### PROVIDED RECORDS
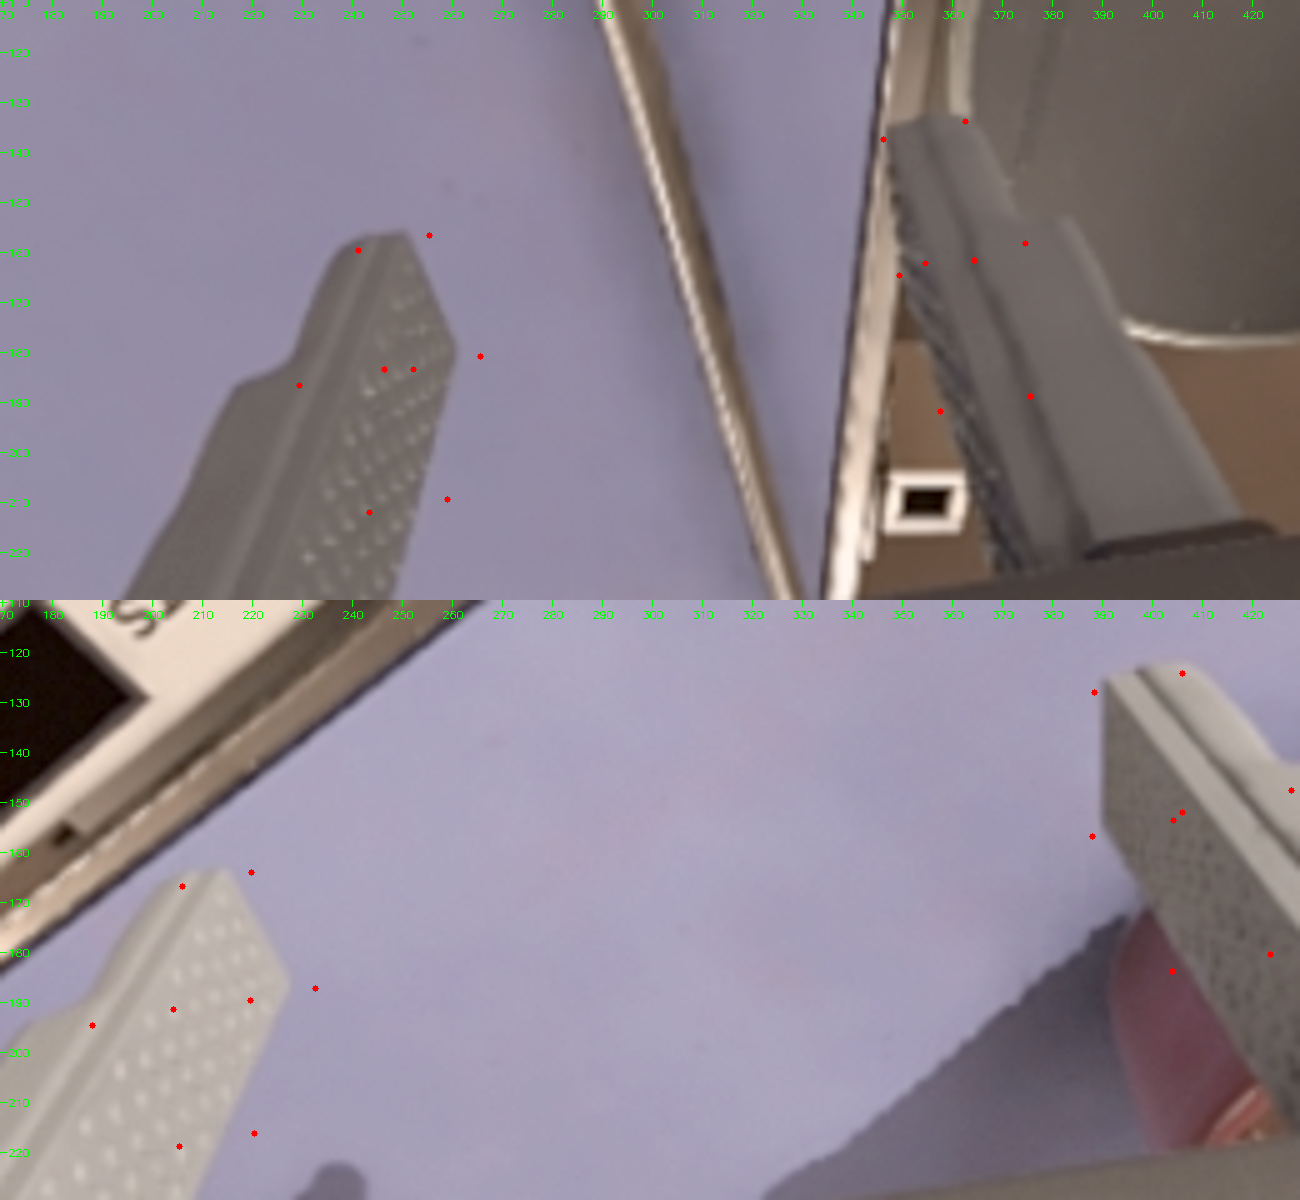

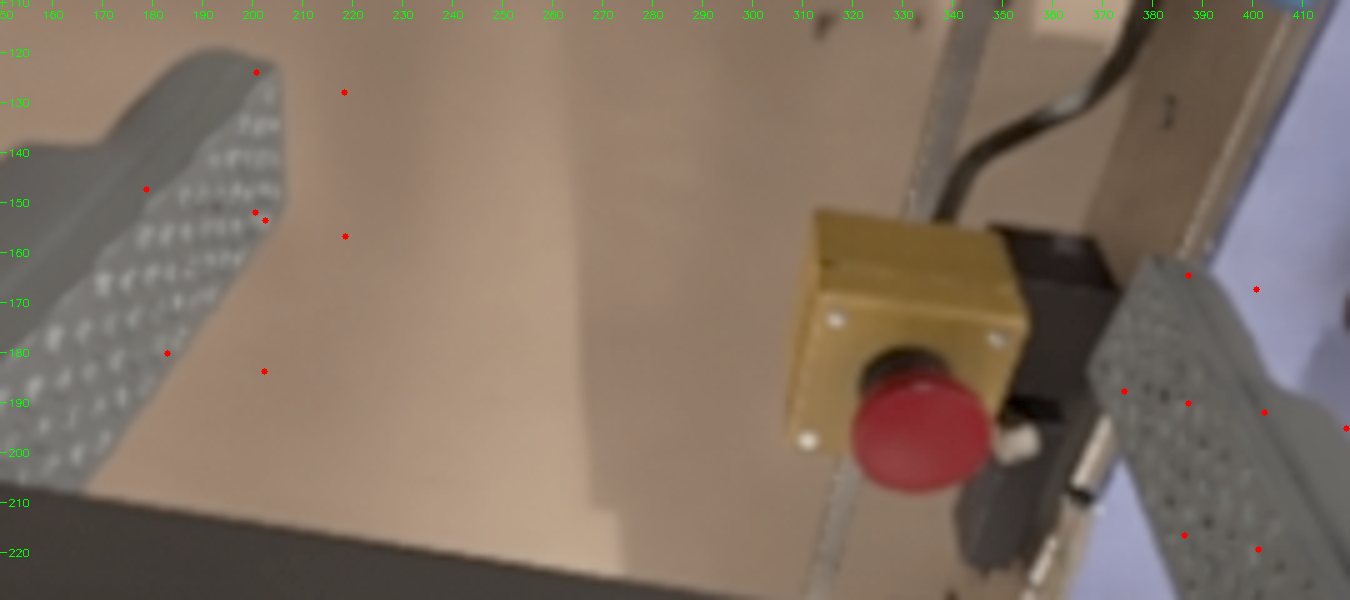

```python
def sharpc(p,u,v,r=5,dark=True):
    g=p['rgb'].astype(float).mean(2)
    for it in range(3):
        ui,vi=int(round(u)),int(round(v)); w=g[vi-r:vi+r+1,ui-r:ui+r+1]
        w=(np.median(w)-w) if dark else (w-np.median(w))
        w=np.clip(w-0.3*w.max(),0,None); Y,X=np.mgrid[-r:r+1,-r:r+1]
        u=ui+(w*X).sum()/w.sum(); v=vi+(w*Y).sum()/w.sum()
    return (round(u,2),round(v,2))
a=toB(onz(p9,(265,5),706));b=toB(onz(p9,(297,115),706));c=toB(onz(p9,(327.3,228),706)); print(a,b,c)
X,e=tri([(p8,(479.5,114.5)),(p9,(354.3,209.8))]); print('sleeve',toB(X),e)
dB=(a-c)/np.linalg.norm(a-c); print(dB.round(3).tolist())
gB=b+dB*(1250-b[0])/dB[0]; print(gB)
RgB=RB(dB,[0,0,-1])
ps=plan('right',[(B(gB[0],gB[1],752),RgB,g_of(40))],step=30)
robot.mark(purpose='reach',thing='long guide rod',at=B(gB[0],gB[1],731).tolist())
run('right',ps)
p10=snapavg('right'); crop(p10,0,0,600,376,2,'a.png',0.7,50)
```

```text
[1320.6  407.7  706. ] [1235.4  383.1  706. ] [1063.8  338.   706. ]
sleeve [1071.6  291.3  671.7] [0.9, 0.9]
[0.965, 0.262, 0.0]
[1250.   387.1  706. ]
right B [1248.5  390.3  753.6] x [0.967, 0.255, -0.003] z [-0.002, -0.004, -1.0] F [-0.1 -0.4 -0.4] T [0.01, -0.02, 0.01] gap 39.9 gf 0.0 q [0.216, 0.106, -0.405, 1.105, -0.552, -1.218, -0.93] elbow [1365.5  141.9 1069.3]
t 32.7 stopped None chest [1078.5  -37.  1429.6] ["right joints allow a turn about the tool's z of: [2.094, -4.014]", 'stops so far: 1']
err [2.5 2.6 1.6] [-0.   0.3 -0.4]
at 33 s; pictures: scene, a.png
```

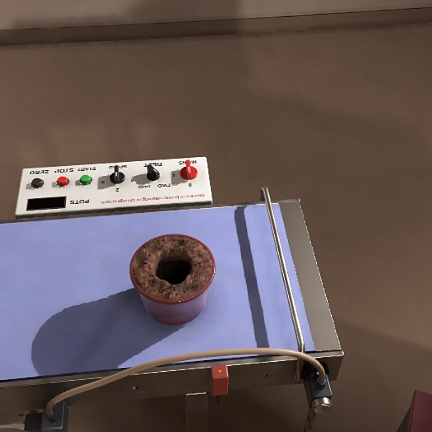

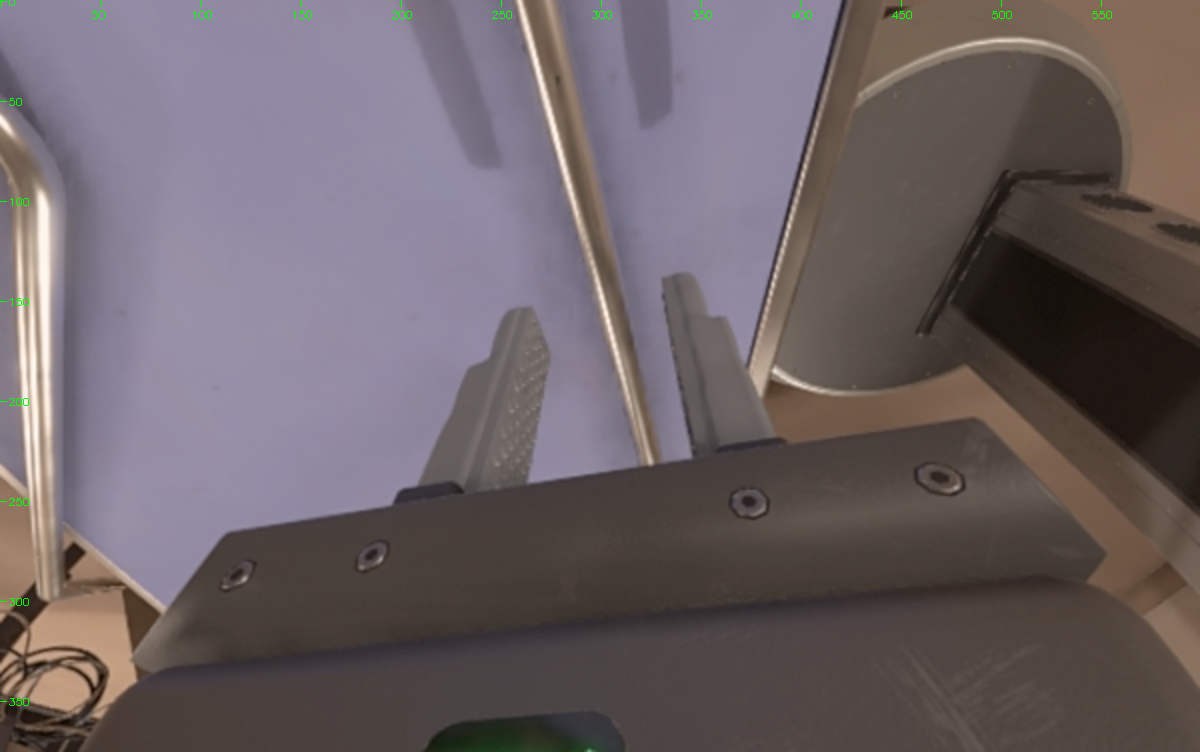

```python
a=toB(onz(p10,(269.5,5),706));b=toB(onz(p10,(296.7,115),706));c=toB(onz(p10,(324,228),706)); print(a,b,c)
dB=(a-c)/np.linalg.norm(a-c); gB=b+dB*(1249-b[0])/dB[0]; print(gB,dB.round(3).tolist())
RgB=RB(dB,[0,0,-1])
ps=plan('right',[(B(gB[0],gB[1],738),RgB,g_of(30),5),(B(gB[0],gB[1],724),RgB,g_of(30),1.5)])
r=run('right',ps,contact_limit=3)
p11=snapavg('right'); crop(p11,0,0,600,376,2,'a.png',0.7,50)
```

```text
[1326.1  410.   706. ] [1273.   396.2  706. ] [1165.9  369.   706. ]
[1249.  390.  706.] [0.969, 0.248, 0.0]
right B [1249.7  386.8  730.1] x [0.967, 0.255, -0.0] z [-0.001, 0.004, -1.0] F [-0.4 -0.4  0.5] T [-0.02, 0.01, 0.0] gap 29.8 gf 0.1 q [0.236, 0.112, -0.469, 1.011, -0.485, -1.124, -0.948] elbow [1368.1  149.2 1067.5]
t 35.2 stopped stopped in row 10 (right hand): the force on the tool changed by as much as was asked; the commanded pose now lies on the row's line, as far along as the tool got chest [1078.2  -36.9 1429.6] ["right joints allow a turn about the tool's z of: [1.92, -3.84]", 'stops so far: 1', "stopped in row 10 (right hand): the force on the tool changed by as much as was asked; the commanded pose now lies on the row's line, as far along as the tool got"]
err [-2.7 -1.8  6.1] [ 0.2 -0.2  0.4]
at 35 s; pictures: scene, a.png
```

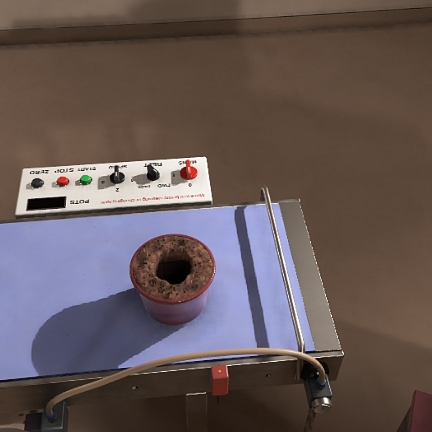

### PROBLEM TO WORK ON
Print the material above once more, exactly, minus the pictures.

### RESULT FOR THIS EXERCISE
```python
def sharpc(p,u,v,r=5,dark=True):
    g=p['rgb'].astype(float).mean(2)
    for it in range(3):
        ui,vi=int(round(u)),int(round(v)); w=g[vi-r:vi+r+1,ui-r:ui+r+1]
        w=(np.median(w)-w) if dark else (w-np.median(w))
        w=np.clip(w-0.3*w.max(),0,None); Y,X=np.mgrid[-r:r+1,-r:r+1]
        u=ui+(w*X).sum()/w.sum(); v=vi+(w*Y).sum()/w.sum()
    return (round(u,2),round(v,2))
a=toB(onz(p9,(265,5),706));b=toB(onz(p9,(297,115),706));c=toB(onz(p9,(327.3,228),706)); print(a,b,c)
X,e=tri([(p8,(479.5,114.5)),(p9,(354.3,209.8))]); print('sleeve',toB(X),e)
dB=(a-c)/np.linalg.norm(a-c); print(dB.round(3).tolist())
gB=b+dB*(1250-b[0])/dB[0]; print(gB)
RgB=RB(dB,[0,0,-1])
ps=plan('right',[(B(gB[0],gB[1],752),RgB,g_of(40))],step=30)
robot.mark(purpose='reach',thing='long guide rod',at=B(gB[0],gB[1],731).tolist())
run('right',ps)
p10=snapavg('right'); crop(p10,0,0,600,376,2,'a.png',0.7,50)
```

```text
[1320.6  407.7  706. ] [1235.4  383.1  706. ] [1063.8  338.   706. ]
sleeve [1071.6  291.3  671.7] [0.9, 0.9]
[0.965, 0.262, 0.0]
[1250.   387.1  706. ]
right B [1248.5  390.3  753.6] x [0.967, 0.255, -0.003] z [-0.002, -0.004, -1.0] F [-0.1 -0.4 -0.4] T [0.01, -0.02, 0.01] gap 39.9 gf 0.0 q [0.216, 0.106, -0.405, 1.105, -0.552, -1.218, -0.93] elbow [1365.5  141.9 1069.3]
t 32.7 stopped None chest [1078.5  -37.  1429.6] ["right joints allow a turn about the tool's z of: [2.094, -4.014]", 'stops so far: 1']
err [2.5 2.6 1.6] [-0.   0.3 -0.4]
at 33 s; pictures: scene, a.png
```



```python
a=toB(onz(p10,(269.5,5),706));b=toB(onz(p10,(296.7,115),706));c=toB(onz(p10,(324,228),706)); print(a,b,c)
dB=(a-c)/np.linalg.norm(a-c); gB=b+dB*(1249-b[0])/dB[0]; print(gB,dB.round(3).tolist())
RgB=RB(dB,[0,0,-1])
ps=plan('right',[(B(gB[0],gB[1],738),RgB,g_of(30),5),(B(gB[0],gB[1],724),RgB,g_of(30),1.5)])
r=run('right',ps,contact_limit=3)
p11=snapavg('right'); crop(p11,0,0,600,376,2,'a.png',0.7,50)
```

```text
[1326.1  410.   706. ] [1273.   396.2  706. ] [1165.9  369.   706. ]
[1249.  390.  706.] [0.969, 0.248, 0.0]
right B [1249.7  386.8  730.1] x [0.967, 0.255, -0.0] z [-0.001, 0.004, -1.0] F [-0.4 -0.4  0.5] T [-0.02, 0.01, 0.0] gap 29.8 gf 0.1 q [0.236, 0.112, -0.469, 1.011, -0.485, -1.124, -0.948] elbow [1368.1  149.2 1067.5]
t 35.2 stopped stopped in row 10 (right hand): the force on the tool changed by as much as was asked; the commanded pose now lies on the row's line, as far along as the tool got chest [1078.2  -36.9 1429.6] ["right joints allow a turn about the tool's z of: [1.92, -3.84]", 'stops so far: 1', "stopped in row 10 (right hand): the force on the tool changed by as much as was asked; the commanded pose now lies on the row's line, as far along as the tool got"]
err [-2.7 -1.8  6.1] [ 0.2 -0.2  0.4]
at 35 s; pictures: scene, a.png
```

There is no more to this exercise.